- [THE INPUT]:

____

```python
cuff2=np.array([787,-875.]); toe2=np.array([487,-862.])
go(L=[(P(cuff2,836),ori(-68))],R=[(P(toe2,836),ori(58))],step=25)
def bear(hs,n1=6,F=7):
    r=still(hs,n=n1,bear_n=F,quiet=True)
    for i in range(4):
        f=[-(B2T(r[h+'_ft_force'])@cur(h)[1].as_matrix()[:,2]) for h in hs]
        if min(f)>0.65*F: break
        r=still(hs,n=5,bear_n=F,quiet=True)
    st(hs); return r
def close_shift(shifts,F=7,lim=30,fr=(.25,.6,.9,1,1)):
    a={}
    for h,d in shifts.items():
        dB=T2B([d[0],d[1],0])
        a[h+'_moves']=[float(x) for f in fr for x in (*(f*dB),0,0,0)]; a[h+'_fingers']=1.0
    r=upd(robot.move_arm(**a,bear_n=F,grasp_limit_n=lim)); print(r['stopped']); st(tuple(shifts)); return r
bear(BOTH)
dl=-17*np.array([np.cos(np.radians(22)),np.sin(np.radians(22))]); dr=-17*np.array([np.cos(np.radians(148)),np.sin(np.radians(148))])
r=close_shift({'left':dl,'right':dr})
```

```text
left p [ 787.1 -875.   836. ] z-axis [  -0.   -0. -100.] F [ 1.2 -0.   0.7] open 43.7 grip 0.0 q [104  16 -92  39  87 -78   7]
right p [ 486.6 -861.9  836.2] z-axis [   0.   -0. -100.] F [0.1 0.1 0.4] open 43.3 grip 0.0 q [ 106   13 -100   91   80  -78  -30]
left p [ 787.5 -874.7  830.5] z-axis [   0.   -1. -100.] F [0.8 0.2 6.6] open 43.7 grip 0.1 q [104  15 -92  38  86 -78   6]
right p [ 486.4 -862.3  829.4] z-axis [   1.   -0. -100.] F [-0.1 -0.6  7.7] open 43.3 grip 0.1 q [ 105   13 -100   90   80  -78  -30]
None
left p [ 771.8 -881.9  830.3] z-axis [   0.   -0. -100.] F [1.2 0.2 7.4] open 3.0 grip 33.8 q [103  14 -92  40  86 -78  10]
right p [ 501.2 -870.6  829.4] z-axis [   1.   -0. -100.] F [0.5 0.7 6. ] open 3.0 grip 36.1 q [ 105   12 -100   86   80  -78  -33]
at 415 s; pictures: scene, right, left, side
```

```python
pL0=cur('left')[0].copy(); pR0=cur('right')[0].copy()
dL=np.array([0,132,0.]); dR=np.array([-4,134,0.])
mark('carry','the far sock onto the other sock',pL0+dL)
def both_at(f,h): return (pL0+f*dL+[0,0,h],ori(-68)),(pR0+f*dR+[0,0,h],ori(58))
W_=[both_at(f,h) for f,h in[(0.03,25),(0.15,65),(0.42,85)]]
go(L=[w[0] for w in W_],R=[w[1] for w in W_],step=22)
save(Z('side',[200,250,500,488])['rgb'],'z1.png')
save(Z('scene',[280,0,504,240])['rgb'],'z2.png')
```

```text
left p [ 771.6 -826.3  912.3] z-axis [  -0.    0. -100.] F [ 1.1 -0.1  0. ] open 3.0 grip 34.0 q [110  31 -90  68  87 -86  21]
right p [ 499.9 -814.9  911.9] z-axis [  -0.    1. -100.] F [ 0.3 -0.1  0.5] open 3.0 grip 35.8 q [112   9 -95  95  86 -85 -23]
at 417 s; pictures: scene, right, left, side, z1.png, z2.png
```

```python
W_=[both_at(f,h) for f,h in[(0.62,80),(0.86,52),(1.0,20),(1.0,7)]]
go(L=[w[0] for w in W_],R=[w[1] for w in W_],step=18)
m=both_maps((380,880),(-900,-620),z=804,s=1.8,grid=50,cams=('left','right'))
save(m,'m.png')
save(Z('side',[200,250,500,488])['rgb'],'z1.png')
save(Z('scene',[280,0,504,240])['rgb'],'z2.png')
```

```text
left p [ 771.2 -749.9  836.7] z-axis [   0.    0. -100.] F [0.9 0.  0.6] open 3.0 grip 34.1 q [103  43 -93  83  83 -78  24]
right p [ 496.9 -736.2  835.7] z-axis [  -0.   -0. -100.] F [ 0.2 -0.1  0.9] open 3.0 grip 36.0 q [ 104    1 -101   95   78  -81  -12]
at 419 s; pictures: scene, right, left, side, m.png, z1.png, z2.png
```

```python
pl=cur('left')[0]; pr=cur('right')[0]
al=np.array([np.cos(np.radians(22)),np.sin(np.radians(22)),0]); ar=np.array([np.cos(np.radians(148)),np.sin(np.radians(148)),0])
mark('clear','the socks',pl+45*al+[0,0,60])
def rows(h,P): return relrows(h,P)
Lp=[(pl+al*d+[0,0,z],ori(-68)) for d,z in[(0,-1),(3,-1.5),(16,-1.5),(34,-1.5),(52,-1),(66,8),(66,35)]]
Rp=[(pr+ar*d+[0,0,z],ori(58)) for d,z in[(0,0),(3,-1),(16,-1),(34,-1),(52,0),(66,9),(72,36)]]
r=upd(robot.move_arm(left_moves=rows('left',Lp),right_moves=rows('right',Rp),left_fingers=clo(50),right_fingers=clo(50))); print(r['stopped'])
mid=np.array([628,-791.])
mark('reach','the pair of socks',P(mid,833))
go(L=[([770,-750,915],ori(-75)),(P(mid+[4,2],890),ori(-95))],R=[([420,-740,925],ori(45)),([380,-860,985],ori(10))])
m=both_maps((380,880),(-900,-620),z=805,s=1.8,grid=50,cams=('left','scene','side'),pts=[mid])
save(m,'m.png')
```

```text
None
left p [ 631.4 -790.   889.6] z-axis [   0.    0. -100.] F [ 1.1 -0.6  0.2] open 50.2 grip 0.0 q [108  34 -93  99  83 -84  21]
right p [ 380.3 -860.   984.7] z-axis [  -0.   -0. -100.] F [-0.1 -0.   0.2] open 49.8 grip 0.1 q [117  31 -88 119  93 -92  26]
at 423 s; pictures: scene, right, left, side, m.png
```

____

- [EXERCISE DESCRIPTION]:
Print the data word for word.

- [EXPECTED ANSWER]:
```python
cuff2=np.array([787,-875.]); toe2=np.array([487,-862.])
go(L=[(P(cuff2,836),ori(-68))],R=[(P(toe2,836),ori(58))],step=25)
def bear(hs,n1=6,F=7):
    r=still(hs,n=n1,bear_n=F,quiet=True)
    for i in range(4):
        f=[-(B2T(r[h+'_ft_force'])@cur(h)[1].as_matrix()[:,2]) for h in hs]
        if min(f)>0.65*F: break
        r=still(hs,n=5,bear_n=F,quiet=True)
    st(hs); return r
def close_shift(shifts,F=7,lim=30,fr=(.25,.6,.9,1,1)):
    a={}
    for h,d in shifts.items():
        dB=T2B([d[0],d[1],0])
        a[h+'_moves']=[float(x) for f in fr for x in (*(f*dB),0,0,0)]; a[h+'_fingers']=1.0
    r=upd(robot.move_arm(**a,bear_n=F,grasp_limit_n=lim)); print(r['stopped']); st(tuple(shifts)); return r
bear(BOTH)
dl=-17*np.array([np.cos(np.radians(22)),np.sin(np.radians(22))]); dr=-17*np.array([np.cos(np.radians(148)),np.sin(np.radians(148))])
r=close_shift({'left':dl,'right':dr})
```

```text
left p [ 787.1 -875.   836. ] z-axis [  -0.   -0. -100.] F [ 1.2 -0.   0.7] open 43.7 grip 0.0 q [104  16 -92  39  87 -78   7]
right p [ 486.6 -861.9  836.2] z-axis [   0.   -0. -100.] F [0.1 0.1 0.4] open 43.3 grip 0.0 q [ 106   13 -100   91   80  -78  -30]
left p [ 787.5 -874.7  830.5] z-axis [   0.   -1. -100.] F [0.8 0.2 6.6] open 43.7 grip 0.1 q [104  15 -92  38  86 -78   6]
right p [ 486.4 -862.3  829.4] z-axis [   1.   -0. -100.] F [-0.1 -0.6  7.7] open 43.3 grip 0.1 q [ 105   13 -100   90   80  -78  -30]
None
left p [ 771.8 -881.9  830.3] z-axis [   0.   -0. -100.] F [1.2 0.2 7.4] open 3.0 grip 33.8 q [103  14 -92  40  86 -78  10]
right p [ 501.2 -870.6  829.4] z-axis [   1.   -0. -100.] F [0.5 0.7 6. ] open 3.0 grip 36.1 q [ 105   12 -100   86   80  -78  -33]
at 415 s; pictures: scene, right, left, side
```

```python
pL0=cur('left')[0].copy(); pR0=cur('right')[0].copy()
dL=np.array([0,132,0.]); dR=np.array([-4,134,0.])
mark('carry','the far sock onto the other sock',pL0+dL)
def both_at(f,h): return (pL0+f*dL+[0,0,h],ori(-68)),(pR0+f*dR+[0,0,h],ori(58))
W_=[both_at(f,h) for f,h in[(0.03,25),(0.15,65),(0.42,85)]]
go(L=[w[0] for w in W_],R=[w[1] for w in W_],step=22)
save(Z('side',[200,250,500,488])['rgb'],'z1.png')
save(Z('scene',[280,0,504,240])['rgb'],'z2.png')
```

```text
left p [ 771.6 -826.3  912.3] z-axis [  -0.    0. -100.] F [ 1.1 -0.1  0. ] open 3.0 grip 34.0 q [110  31 -90  68  87 -86  21]
right p [ 499.9 -814.9  911.9] z-axis [  -0.    1. -100.] F [ 0.3 -0.1  0.5] open 3.0 grip 35.8 q [112   9 -95  95  86 -85 -23]
at 417 s; pictures: scene, right, left, side, z1.png, z2.png
```

```python
W_=[both_at(f,h) for f,h in[(0.62,80),(0.86,52),(1.0,20),(1.0,7)]]
go(L=[w[0] for w in W_],R=[w[1] for w in W_],step=18)
m=both_maps((380,880),(-900,-620),z=804,s=1.8,grid=50,cams=('left','right'))
save(m,'m.png')
save(Z('side',[200,250,500,488])['rgb'],'z1.png')
save(Z('scene',[280,0,504,240])['rgb'],'z2.png')
```

```text
left p [ 771.2 -749.9  836.7] z-axis [   0.    0. -100.] F [0.9 0.  0.6] open 3.0 grip 34.1 q [103  43 -93  83  83 -78  24]
right p [ 496.9 -736.2  835.7] z-axis [  -0.   -0. -100.] F [ 0.2 -0.1  0.9] open 3.0 grip 36.0 q [ 104    1 -101   95   78  -81  -12]
at 419 s; pictures: scene, right, left, side, m.png, z1.png, z2.png
```

```python
pl=cur('left')[0]; pr=cur('right')[0]
al=np.array([np.cos(np.radians(22)),np.sin(np.radians(22)),0]); ar=np.array([np.cos(np.radians(148)),np.sin(np.radians(148)),0])
mark('clear','the socks',pl+45*al+[0,0,60])
def rows(h,P): return relrows(h,P)
Lp=[(pl+al*d+[0,0,z],ori(-68)) for d,z in[(0,-1),(3,-1.5),(16,-1.5),(34,-1.5),(52,-1),(66,8),(66,35)]]
Rp=[(pr+ar*d+[0,0,z],ori(58)) for d,z in[(0,0),(3,-1),(16,-1),(34,-1),(52,0),(66,9),(72,36)]]
r=upd(robot.move_arm(left_moves=rows('left',Lp),right_moves=rows('right',Rp),left_fingers=clo(50),right_fingers=clo(50))); print(r['stopped'])
mid=np.array([628,-791.])
mark('reach','the pair of socks',P(mid,833))
go(L=[([770,-750,915],ori(-75)),(P(mid+[4,2],890),ori(-95))],R=[([420,-740,925],ori(45)),([380,-860,985],ori(10))])
m=both_maps((380,880),(-900,-620),z=805,s=1.8,grid=50,cams=('left','scene','side'),pts=[mid])
save(m,'m.png')
```

```text
None
left p [ 631.4 -790.   889.6] z-axis [   0.    0. -100.] F [ 1.1 -0.6  0.2] open 50.2 grip 0.0 q [108  34 -93  99  83 -84  21]
right p [ 380.3 -860.   984.7] z-axis [  -0.   -0. -100.] F [-0.1 -0.   0.2] open 49.8 grip 0.1 q [117  31 -88 119  93 -92  26]
at 423 s; pictures: scene, right, left, side, m.png
```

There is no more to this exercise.